None of the six most favourable allelic combinations in terms sedimentation index—all resulting in average SDS-sedimentation values >0.50 (Table 6)—was present in either Italian or Spanish old cultivars, whereas they were more frequent in modern (87.5%) than in intermediate (62.5%) sets of germplasm. These results demonstrate that improvements in gluten quality were a consequence of the replacement of alleles and allelic combinations at HMW- and LMW-GS loci, which could also have provided a higher stability for gluten quality in recent cultivars.

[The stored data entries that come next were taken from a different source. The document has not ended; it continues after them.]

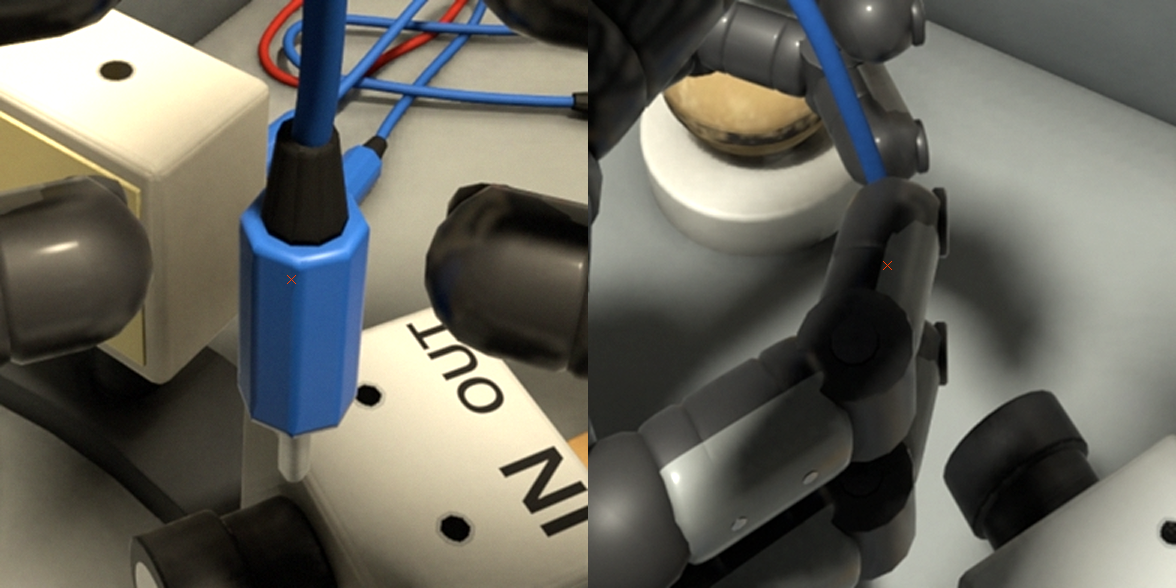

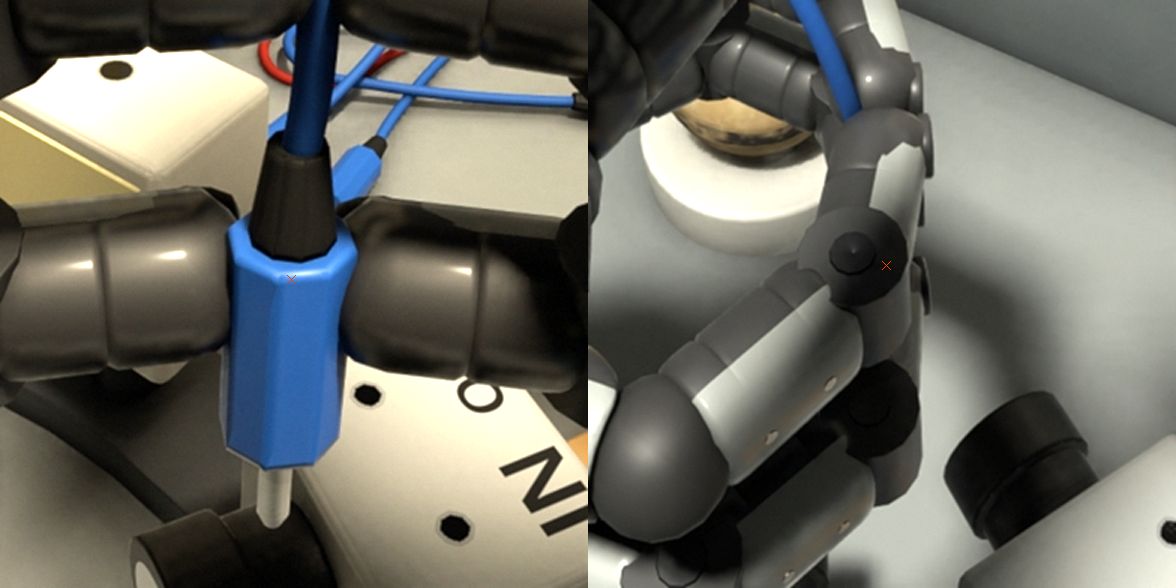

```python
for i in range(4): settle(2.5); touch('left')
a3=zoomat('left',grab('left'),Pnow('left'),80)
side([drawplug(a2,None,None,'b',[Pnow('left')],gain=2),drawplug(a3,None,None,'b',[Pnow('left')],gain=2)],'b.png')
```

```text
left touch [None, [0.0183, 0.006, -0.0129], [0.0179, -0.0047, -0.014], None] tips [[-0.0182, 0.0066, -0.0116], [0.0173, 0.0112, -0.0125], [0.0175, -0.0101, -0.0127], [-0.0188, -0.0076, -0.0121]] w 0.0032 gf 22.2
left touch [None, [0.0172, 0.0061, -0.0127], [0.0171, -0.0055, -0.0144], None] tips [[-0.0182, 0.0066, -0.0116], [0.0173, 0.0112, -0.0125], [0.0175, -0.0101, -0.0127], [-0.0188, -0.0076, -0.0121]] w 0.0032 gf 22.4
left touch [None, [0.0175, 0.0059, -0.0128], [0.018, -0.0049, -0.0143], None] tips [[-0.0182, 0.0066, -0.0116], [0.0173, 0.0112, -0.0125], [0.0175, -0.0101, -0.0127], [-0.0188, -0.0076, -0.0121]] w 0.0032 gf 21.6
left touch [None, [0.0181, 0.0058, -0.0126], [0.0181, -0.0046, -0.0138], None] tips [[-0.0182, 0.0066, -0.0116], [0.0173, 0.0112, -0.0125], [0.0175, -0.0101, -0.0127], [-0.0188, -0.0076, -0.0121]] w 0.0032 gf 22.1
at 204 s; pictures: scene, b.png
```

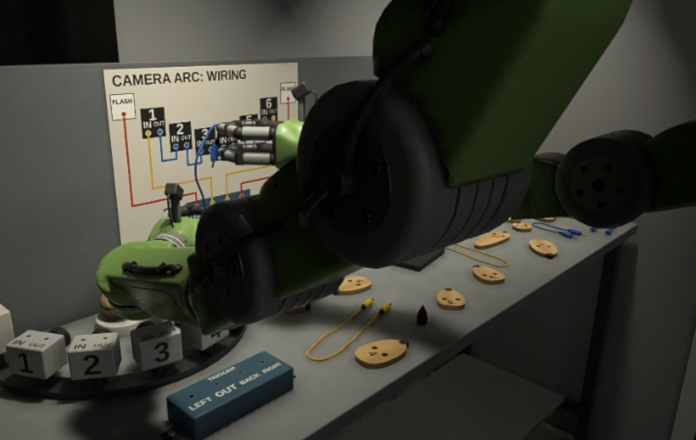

The results of this study showed the significant improvements achieved in durum wheat quality in Italy and Spain during the 20th Century. Despite the fact that protein content was reduced, protein yield per ha increased very significantly. Yellow colour index and gluten strength also increased significantly. However, no significant changes were observed in test weight and vitreousness. Because the European quality index integrates several criteria, the lack of progress in test weight and vitreousness and the net loss of protein content was more than compensated for with the substantial progress in gluten strength and yellow colour. Breeding activities conducted during the 20th Century in Italy and Spain were successful in improving the traits related to pasta-making quality, as well as obtaining very favourable HMW- and LMW-GS combinations for gluten strength. However, past gluten strength enhancement relied on the use of very few allelic combinations, particularly in the case of Italy, where combination aaa of the LMW-2 model predominated in intermediate and modern Italian cultivars. Although the introgression of this LMW-GS model was useful to release cultivars with enhanced gluten strength, the narrowing of glutenin subunit diversity may constrain future breeding progress, thus making necessary the search for more favourable diversity to allow future quality improvements.